<<国境を越えるとそこには・・・>>


 ペル−に入国して何気なく自転車をこいでいると「あれっ!何かおかしい?何や?!」今まで道の両サイドにあったはずのバナナのジャングルが一変して、何もない荒野に変身してしまった。

 たった一本の目に見えない国境というラインを越えただけで、文化どころか植生まで変わってしまうのかと、かなり驚かされた。ほとんど気候も変わらない地域で本当に全く変わっているのが凄く、さすが世界一のバナナ国は荒野さえも農園に変えてしまっていたのだった。

 30qも走らない内にペル−側の国境の町Tumbes(トゥンベス)が見えてきて、今日はどこのホテルに泊まろうか?と、探していると、何人かの男が話しかけてきて、その内の一人が「いつ、ここを出るんだ?」とか、「自転車かバスか?」と、しつこく聞いてきた。妙にしつこかったので何なんだ?と思いながらも、「ここからバスでLima(リマ)まで行く」と言うと、
「何故?」
「泥棒や強盗が多いから」
「じゃあPiura(ピウラ)までは自転車で行け!!! 俺はタクシ−の運転手をしていて一日に何度も往復しているので、全く問題は無い!!!とにかくピウラまでは安全だ!」などと言ってきた。
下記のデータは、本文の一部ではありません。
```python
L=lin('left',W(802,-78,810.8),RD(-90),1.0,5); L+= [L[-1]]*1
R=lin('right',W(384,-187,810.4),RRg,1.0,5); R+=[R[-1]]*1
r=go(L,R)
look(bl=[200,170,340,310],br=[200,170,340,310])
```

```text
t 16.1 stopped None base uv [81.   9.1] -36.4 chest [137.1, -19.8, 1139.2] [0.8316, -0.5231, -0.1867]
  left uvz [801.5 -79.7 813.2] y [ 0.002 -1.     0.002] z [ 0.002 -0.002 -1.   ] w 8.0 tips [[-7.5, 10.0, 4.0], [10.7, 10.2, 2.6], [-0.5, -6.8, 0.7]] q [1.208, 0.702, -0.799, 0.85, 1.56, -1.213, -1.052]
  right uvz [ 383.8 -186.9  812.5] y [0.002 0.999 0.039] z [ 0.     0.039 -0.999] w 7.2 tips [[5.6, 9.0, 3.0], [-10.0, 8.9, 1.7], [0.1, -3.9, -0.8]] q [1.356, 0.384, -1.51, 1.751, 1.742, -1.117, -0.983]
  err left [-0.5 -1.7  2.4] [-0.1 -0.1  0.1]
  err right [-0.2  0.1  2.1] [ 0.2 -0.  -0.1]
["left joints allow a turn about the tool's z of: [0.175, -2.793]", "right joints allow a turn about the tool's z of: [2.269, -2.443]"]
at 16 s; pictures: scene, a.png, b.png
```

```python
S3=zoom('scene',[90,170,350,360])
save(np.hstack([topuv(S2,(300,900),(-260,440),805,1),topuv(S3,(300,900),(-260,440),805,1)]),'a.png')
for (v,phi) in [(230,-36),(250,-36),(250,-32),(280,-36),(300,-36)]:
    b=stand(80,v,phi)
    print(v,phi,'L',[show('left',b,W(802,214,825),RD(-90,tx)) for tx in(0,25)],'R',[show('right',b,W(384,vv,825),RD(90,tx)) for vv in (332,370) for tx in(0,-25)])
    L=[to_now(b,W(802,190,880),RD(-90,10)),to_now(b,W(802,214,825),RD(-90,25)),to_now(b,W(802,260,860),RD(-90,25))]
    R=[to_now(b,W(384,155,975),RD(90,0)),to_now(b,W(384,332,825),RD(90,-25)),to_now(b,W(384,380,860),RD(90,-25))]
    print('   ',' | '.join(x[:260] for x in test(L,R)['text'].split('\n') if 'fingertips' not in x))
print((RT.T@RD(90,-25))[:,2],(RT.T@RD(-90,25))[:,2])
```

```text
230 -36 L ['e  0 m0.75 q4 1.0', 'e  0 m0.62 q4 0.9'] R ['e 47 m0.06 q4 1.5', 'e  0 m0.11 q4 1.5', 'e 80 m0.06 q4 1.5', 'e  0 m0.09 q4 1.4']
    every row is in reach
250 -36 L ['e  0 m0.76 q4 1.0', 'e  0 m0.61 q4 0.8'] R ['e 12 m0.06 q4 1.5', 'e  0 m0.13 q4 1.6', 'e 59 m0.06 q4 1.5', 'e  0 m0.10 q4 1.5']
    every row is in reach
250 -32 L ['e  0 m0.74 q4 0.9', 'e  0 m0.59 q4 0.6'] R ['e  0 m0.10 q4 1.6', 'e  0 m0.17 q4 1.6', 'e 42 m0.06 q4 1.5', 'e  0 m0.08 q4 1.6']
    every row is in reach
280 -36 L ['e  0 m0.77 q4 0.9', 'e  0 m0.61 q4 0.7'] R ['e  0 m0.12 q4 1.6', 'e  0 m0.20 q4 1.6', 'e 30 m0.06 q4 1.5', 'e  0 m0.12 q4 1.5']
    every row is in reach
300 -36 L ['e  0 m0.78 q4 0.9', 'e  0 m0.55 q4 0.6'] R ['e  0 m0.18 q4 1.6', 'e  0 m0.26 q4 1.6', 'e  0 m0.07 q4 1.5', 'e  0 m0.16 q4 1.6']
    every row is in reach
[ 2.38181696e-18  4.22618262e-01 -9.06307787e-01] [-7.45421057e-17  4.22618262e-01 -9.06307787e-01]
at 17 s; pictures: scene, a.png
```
 実はここに来るまでにいろいろな旅行者からペル−の北部のピウラ付近はかなり危険で、ほんのちょっと前に日本人のサイクリストが身ぐるみはがされ、自転車以外全ての荷物を取られた、という話を聞いていて、この区間は自転車では走らないでおこうと考えていた場所だった。
 他にも白人サイクリストもまた同様の事件に巻き込まれているし、日本人カップルもこの辺の観光地で丸裸にされて所持品を全て取られた、というのも聞いている。これが数年前に起こったことならあまり気にはならないのだが、全くタイムリ−な話でほんの2、3ヵ月前に起こったばかりのことだったので、この区間はとばそうと考えていたのだったが、彼らは何故かやたらと安全だと言ってくる。これは明らかに危ないとすぐに分かった。
 多分、今、目の前にいる奴らが数々の事件を起こしている輩か、そのうわさを聞いて集まってきて自分らもいくらかあやかろうとしている輩なんだろう。

 もし、強盗の情報を聞いていなかった ら、まんまと強盗の餌食になるところだった。つくづく自分の運の良さに感心した。

 とりあえず、すぐ近くに安いホテルがあると言うのでそのホテルの位置を確認してその場を去った。チェックインして、まず、シャワ−を浴び、腹ごしらえに出かけた。その後、バスのチケットを探し、チケットの都合でこの何もない田舎町で2泊もしなければならなかった。

 ちょっと、フラフラと歩き回ると狭い町だということを改めて知らされ、たまにはこんなところで休むのも良いかなあと考えながら、アイスクリ−ムをなめながら公園で時間をつぶし、エクアドルアンデス縦走の疲れを癒した・・・。